Now, don’t get me wrong – college has its purpose. We certainly want our doctors and engineers well educated in their trade before they take a knife to us or design the new bridge – and, on the whole, we get good results from our engineering and medical courses. But outside of those areas where results are very concrete and easily measurable, we’re not really getting all that much.

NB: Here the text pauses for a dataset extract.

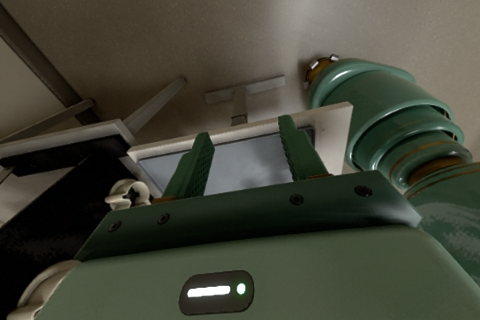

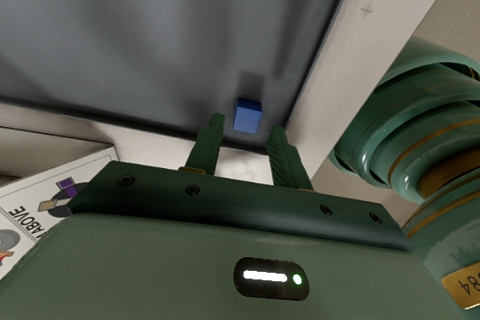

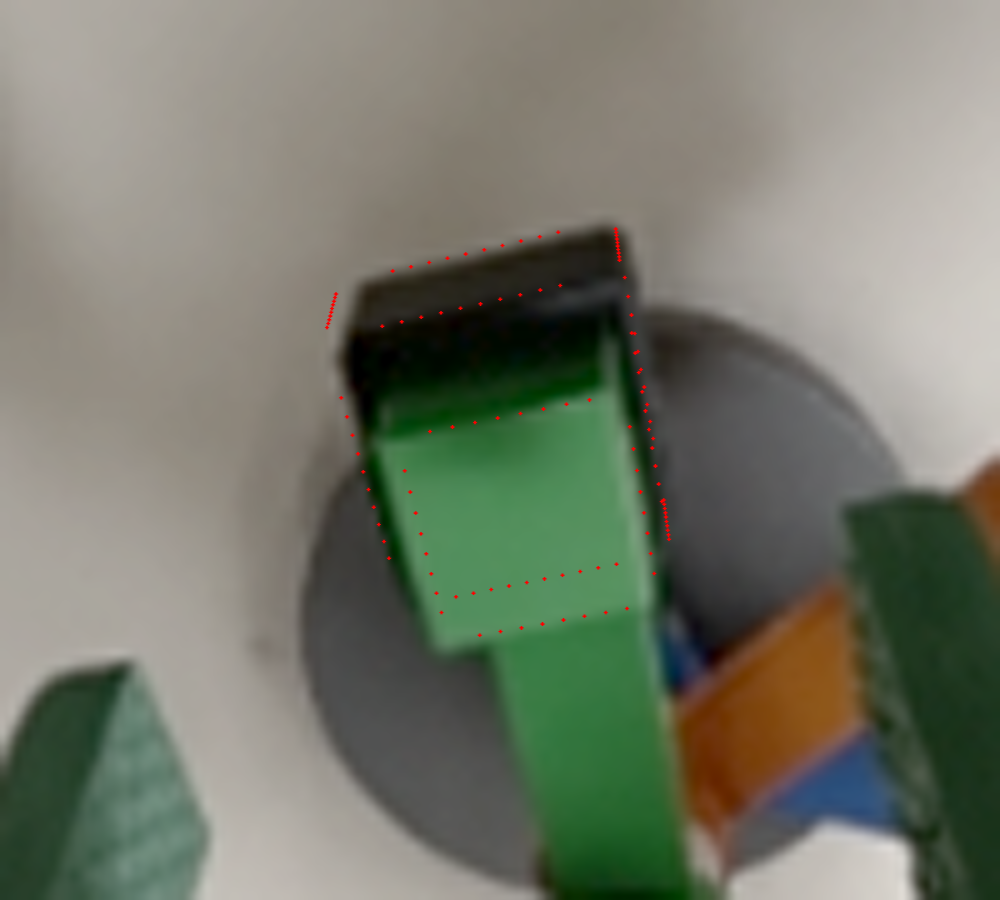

To be sure, having a degree can help, especially if its a degree from a prestige university – but mostly its a help in getting someone ensconced in government or corporate bureaucracy. This is because of a combination of “old boy” networks and hiring manager laziness – given a choice between a guy with a degree from Podunk U and Harvard, the hiring manager will take the Harvard applicant simply because Harvard has a good reputation and so even if the new hire turns out to be a bonehead, the man who hired him can credibly say, “hey, how was I to know? The kid has a degree from Harvard!”. So, too, with the choice between the Podunk U graduate and the kid with the high school diploma or GED – the hiring manager will make it easy on himself, rather than actually try to determine who has the better skill set.

But suppose you are one who doesn’t have a hankering for climbing the bureaucratic ladder? Maybe a person likes constructing things, and so would like to start up a construction business. Perhaps another likes the hustle and bustle of a sales job and so looks into opening up an appliance store. And then there’s the person who has a bit of artistic talent and thus wants make sculptures for people’s gardens. On and on it goes – a whole bunch of things, mostly very useful, for which a college degree would be mostly useless. And therein lies the rub – we’ve got this education system which is a one-size-fits-all-everyone-goes-to-college bit of nonsense. And even in that nonsense it fails miserably given the number of kids who wind up illiterate after spending years in the education system.

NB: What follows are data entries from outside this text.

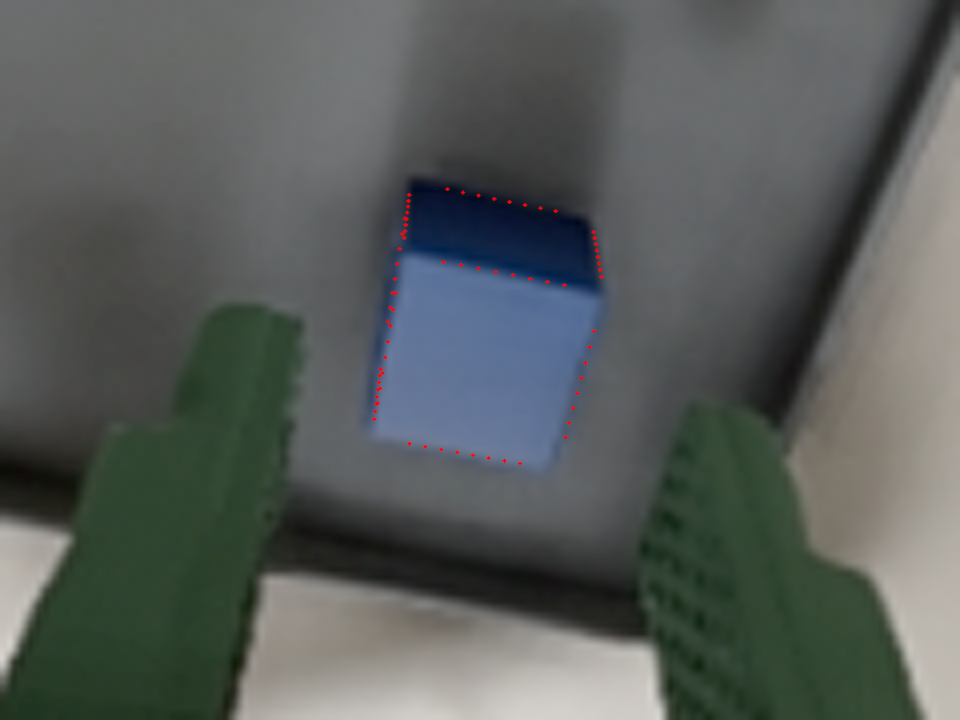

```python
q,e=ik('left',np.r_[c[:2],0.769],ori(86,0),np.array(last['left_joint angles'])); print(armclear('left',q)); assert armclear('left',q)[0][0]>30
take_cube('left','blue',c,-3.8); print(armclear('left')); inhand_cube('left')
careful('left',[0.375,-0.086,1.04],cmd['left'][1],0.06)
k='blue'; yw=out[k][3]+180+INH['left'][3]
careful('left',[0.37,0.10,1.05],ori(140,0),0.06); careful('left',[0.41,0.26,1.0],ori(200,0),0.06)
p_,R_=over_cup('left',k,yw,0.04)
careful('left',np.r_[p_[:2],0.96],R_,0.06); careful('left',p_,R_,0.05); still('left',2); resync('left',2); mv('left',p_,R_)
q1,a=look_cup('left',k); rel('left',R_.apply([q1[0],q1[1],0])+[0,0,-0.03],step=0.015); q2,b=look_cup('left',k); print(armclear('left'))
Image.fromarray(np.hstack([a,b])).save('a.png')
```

In my view, public education in America is a racket – and higher education the most corrupt part of it. We’re pouring huge sums of money into institutions which give a new definition to “getting richer by degrees”. Kids are burdened with absurd student loans, taxpayers are burdened with grants for un-needed education programs (can anyone think of one reason the US taxpayer should in any way, shape or form provide assistance to law schools?), tenured radicals pollute our political system, bloated education bureaucracies provide sinecures for liberals who then lobby for more funding, ad infinitum. Time to cut out the cancer – time, that is, for conservatism to take a hand at education reform.

The best thing we can do is to terminate the idiotic student loan program and opt instead for a series of grants based on income level and academic achievement. And the grants will be “X” dollars and no more – the schools will still want the money, and so they’ll be forced to cut their prices to match the grants, and this will make college more genuinely affordable to those middle and upper class kids who would not be eligible for the grants given to poor kids. After that, we can come up with a host of other reforms (free medical school – if you commit to serving 6 years in a poor area of the country, eg), but we can gut this education scam right out the gate by getting rid of the student loans and other government programs which have only inflated the cost of education and provided funding for Democrats and their supporters.